A través de la convocatoria "Chemical activation of carbon dioxide and methane" (Activación química del dióxido de carbono y el metano), perteneciente al programa ERA Chemistry de la UE, estos investigadores de Francia y España han desarrollado una metodología que permite la transformación del metano en una molécula orgánica de mayor complejidad.

En un artículo publicado en la revista Science, los investigadores, pertenecientes a la Universidad de Valencia, la Universidad de Huelva y la Universidad de Toulouse, explican que el metano, el hidrocarburo más simple y el principal componente del gas natural, puede aprovecharse como fuente para la producción de compuestos orgánicos más complejos.

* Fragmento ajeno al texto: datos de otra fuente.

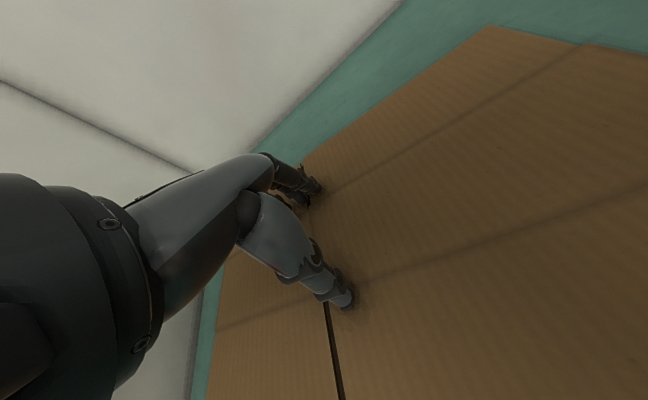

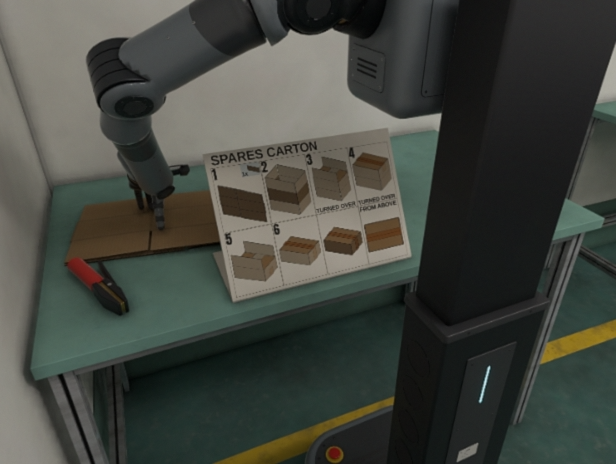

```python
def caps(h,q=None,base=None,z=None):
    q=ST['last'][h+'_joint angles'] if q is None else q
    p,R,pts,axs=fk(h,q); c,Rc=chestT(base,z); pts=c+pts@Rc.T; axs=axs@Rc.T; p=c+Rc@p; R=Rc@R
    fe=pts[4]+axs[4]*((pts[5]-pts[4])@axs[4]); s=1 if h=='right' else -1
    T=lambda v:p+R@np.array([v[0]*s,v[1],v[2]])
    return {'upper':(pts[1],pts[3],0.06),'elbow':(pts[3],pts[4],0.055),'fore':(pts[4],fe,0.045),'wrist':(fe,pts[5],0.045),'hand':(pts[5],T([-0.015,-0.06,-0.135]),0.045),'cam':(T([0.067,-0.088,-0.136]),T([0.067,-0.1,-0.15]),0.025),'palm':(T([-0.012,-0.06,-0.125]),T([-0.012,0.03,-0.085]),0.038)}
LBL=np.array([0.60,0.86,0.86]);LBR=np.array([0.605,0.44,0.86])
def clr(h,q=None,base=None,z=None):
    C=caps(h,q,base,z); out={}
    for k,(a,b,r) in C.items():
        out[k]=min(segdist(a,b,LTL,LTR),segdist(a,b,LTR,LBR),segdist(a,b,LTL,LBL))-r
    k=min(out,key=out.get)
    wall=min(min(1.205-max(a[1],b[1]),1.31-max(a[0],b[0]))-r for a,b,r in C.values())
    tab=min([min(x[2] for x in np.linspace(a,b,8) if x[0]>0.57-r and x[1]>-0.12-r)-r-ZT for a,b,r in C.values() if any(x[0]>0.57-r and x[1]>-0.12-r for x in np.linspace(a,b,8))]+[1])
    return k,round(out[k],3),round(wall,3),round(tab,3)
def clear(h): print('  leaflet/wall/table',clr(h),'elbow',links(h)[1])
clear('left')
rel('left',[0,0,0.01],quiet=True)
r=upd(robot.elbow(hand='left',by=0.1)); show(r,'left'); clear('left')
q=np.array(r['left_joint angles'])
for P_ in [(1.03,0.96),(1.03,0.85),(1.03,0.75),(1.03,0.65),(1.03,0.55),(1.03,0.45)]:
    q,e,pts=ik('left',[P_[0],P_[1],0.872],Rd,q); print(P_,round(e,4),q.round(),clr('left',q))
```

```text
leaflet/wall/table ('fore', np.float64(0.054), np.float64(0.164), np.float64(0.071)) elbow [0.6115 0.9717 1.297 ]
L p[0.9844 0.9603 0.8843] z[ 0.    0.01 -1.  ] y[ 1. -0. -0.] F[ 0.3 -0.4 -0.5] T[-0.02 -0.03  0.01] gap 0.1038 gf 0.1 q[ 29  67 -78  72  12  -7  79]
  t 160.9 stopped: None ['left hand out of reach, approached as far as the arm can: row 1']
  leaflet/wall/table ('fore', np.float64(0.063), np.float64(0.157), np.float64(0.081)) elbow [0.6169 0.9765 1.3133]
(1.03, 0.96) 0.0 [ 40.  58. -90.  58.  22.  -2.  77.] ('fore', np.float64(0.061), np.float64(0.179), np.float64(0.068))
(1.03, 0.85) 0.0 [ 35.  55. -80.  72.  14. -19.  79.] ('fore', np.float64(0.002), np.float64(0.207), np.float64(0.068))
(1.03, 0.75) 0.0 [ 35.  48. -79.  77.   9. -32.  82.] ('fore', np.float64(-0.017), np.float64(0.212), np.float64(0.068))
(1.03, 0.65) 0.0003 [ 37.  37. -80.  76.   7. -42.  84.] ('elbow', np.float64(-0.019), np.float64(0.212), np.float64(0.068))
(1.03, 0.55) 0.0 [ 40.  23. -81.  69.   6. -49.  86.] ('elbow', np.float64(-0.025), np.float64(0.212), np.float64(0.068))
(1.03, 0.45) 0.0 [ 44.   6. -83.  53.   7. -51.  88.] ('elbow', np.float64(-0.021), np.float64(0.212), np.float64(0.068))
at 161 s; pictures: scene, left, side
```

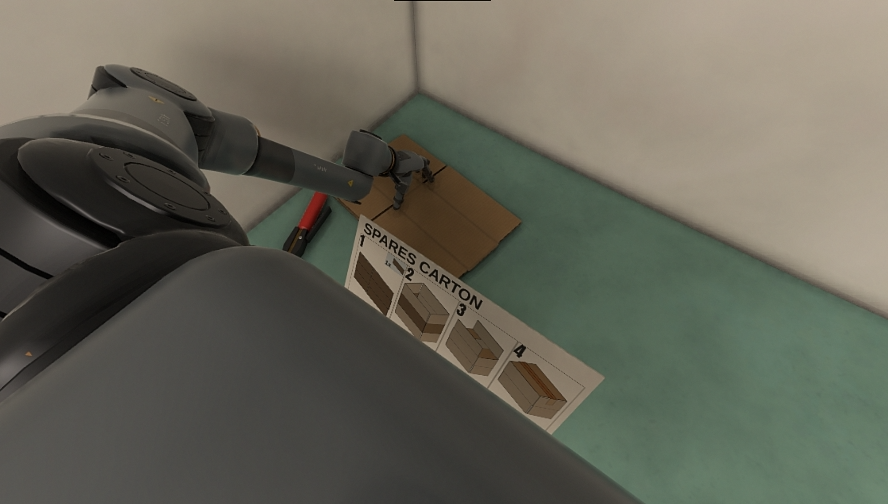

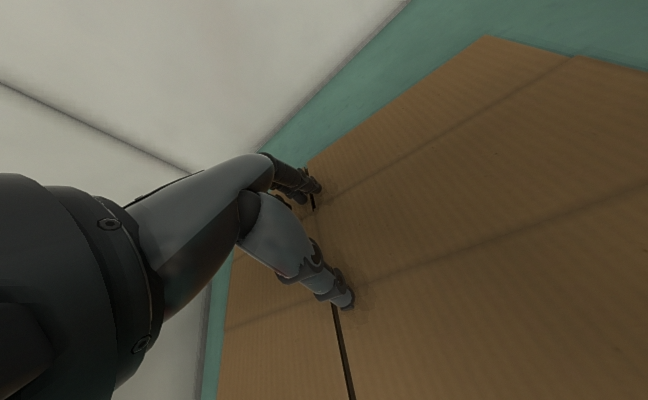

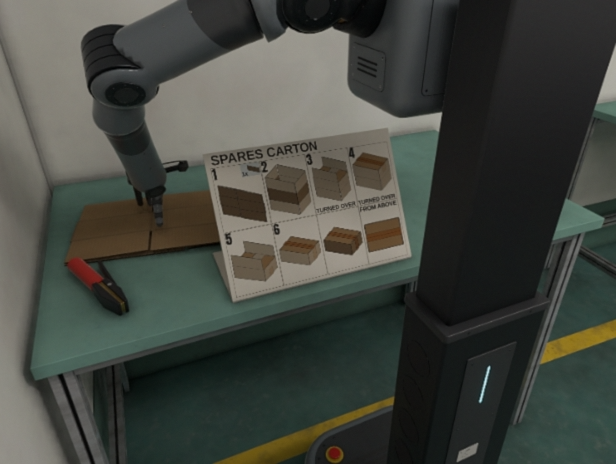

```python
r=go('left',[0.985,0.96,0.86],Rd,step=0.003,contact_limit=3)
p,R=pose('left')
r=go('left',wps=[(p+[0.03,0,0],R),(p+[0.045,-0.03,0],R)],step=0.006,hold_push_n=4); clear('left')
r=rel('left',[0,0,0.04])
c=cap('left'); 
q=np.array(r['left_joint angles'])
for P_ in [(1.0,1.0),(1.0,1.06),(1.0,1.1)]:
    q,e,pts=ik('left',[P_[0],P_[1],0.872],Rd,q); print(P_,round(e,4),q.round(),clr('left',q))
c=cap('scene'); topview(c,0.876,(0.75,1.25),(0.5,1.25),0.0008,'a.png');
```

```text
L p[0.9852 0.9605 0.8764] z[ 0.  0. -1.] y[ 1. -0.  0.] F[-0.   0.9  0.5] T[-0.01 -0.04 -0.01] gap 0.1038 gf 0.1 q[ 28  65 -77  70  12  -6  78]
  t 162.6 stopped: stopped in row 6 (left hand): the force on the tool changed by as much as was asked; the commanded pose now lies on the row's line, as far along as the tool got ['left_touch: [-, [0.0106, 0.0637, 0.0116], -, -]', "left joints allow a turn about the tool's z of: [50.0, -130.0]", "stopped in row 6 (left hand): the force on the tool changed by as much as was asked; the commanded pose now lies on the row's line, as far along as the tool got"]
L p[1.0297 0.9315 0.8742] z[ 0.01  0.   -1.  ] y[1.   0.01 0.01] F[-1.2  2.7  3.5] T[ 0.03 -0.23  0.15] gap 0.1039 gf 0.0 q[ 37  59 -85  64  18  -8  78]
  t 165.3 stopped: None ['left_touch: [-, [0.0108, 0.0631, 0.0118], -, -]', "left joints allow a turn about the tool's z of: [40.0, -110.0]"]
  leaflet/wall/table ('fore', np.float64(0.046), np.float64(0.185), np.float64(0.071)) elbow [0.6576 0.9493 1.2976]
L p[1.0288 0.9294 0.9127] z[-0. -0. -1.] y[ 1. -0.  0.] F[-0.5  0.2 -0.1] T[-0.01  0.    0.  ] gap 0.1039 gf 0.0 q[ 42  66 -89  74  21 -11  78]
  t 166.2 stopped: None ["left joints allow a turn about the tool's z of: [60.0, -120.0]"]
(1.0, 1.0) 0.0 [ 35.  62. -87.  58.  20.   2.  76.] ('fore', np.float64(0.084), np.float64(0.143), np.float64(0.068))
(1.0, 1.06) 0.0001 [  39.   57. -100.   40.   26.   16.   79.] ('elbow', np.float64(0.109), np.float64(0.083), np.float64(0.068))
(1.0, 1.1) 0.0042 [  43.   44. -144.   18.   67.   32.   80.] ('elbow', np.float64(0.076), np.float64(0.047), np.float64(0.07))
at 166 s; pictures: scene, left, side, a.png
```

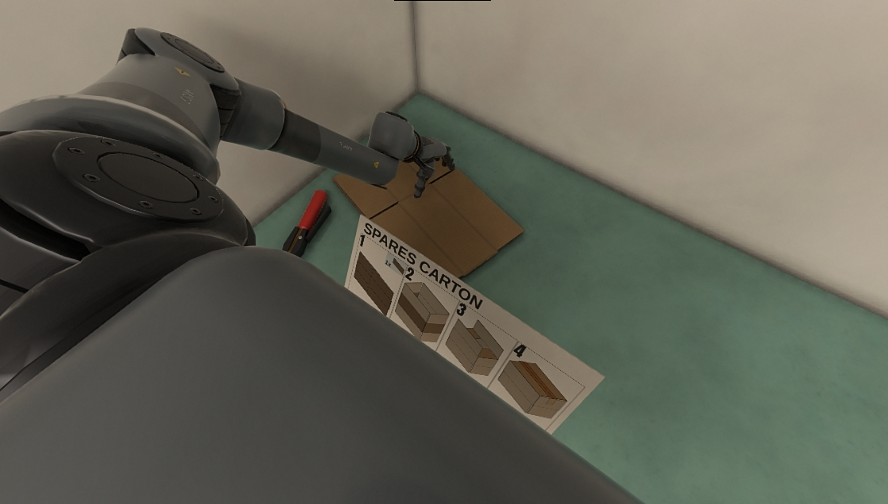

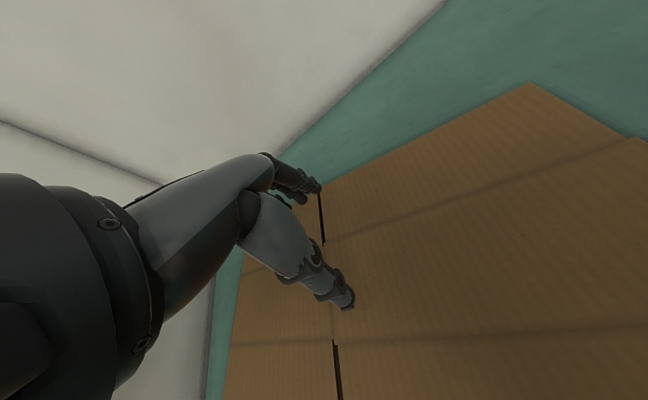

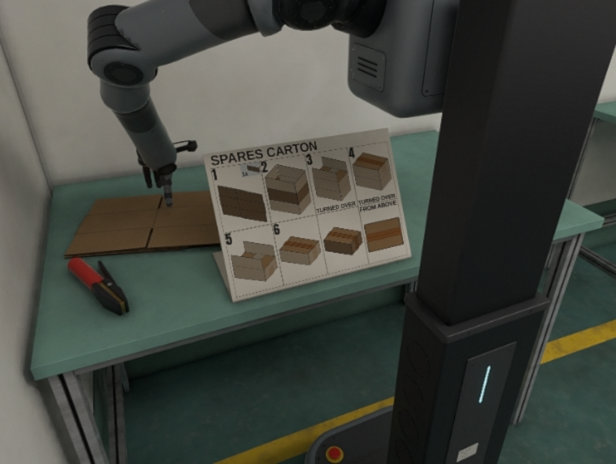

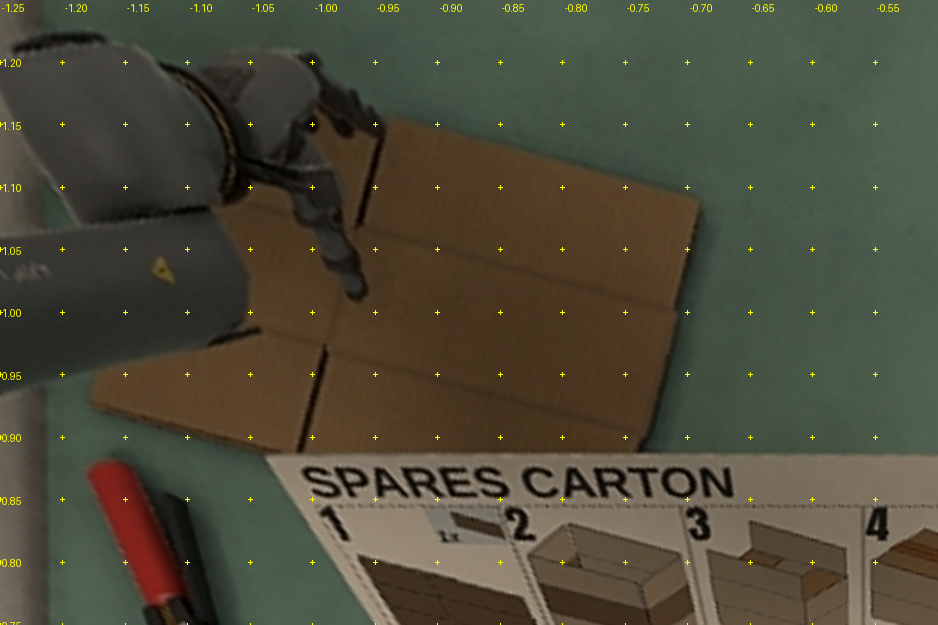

Se trata de un hallazgo interesante desde los puntos de vista económico y medioambiental pues daría paso a un posible aprovechamiento del metano como materia prima en la industria química. Los ecologistas consideran que, como fuente de combustible, el metano es uno de los menos nocivos para el planeta, pues al quemarse genera menos dióxido de carbono por unidad de calor liberada. El metano es además el principal componente del gas natural comprimido, una alternativa limpia a combustibles muy contaminantes como la gasolina y el gasóleo.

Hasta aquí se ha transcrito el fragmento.